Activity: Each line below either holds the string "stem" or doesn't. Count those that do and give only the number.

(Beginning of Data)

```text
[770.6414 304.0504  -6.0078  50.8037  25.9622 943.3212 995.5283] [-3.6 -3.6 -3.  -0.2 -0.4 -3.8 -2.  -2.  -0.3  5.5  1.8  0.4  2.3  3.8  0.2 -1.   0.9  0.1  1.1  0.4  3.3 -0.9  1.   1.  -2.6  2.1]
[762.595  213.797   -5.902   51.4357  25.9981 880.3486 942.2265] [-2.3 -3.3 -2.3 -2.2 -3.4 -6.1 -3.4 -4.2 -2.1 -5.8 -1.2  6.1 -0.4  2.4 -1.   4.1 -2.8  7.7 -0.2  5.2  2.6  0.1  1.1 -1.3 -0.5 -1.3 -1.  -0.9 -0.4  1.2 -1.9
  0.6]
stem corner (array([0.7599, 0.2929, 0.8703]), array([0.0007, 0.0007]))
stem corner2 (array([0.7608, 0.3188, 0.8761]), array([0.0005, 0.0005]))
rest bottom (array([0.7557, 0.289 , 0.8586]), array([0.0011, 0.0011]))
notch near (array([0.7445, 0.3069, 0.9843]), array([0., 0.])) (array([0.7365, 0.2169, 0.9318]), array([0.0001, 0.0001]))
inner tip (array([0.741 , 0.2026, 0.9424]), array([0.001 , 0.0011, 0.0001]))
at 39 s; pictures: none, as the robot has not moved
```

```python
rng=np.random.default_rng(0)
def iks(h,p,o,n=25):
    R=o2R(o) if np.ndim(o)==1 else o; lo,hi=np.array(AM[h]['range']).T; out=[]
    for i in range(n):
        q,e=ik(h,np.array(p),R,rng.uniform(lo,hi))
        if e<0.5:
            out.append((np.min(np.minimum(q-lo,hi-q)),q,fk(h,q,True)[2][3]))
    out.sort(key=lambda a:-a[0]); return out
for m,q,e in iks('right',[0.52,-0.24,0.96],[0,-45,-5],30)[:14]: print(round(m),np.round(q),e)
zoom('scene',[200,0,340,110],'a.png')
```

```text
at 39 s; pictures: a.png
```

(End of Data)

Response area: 2